As a performer and choreographer John Utans has worked with numerous companies and independent projects including:
Out of Bounds / Lucy Guerin Inc. A short film presented at the BOLD Festival Canberra and Scotland Dance Live Festival. Before returning to Australia permanently in 2020, John created works for; Motion Works Hong Kong, idance Festival Hong Kong, Hong Kong Ballet Company, Milwaukee Ballet Company, Ririe-Woodbury Dance Company. He has also performed with and created for: Australian Contemporary Dance Company, Human Veins Dance Theatre, Danceworks, Australian Dance Theatre, Queensland Ballet, Expressions Dance Company, Leigh Warren & Dancers, and the West Australian Ballet. John has taught and choreographed for tertiary dance institutions including Rusden, Victorian College of the Arts, Queensland University of Technology, Adelaide Centre of Performing Arts, and the Hong Kong Academy for the Performing Arts. John also creates video / installation works, and is currently choreographing and teaching at local dance studios.
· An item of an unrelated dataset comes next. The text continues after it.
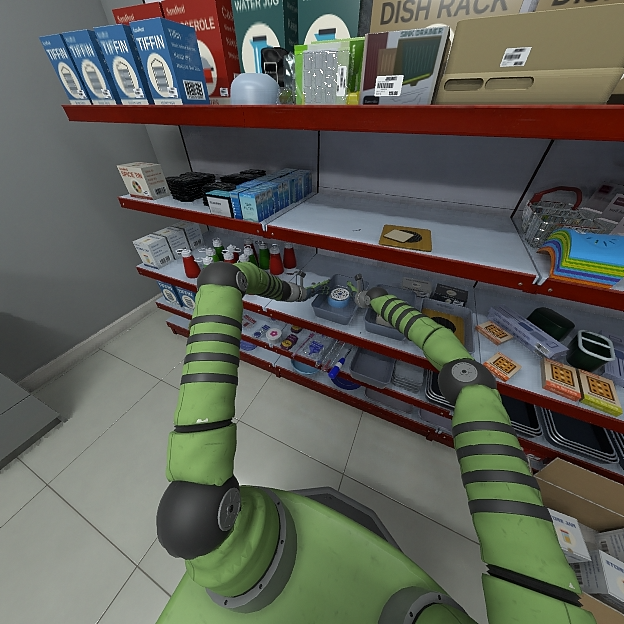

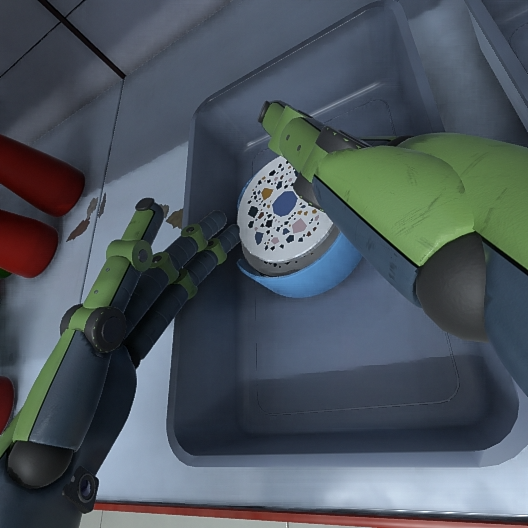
Andrew Byrne is a composer and arts programmer whose music explores logical systems and process-based procedures. Living in New York for two decades, he immersed himself in the American experimental-minimalist scene, which has had a profound impact on his music. Ideas such as cellular automata (ANTS), tiling rhythmic canons (Book of Heptad CanonsZoom In), Henry Cowell’s Rhythmicon and spirals (Forty-Eight, Spiral Studies), and polyrhythmic progressions (FansGridsTapping) can be found in his recent pieces. Currently, he serves as a musical co-director of Astra Music and runs The Eleventh Hour Theatre, a performance space in Fitzroy.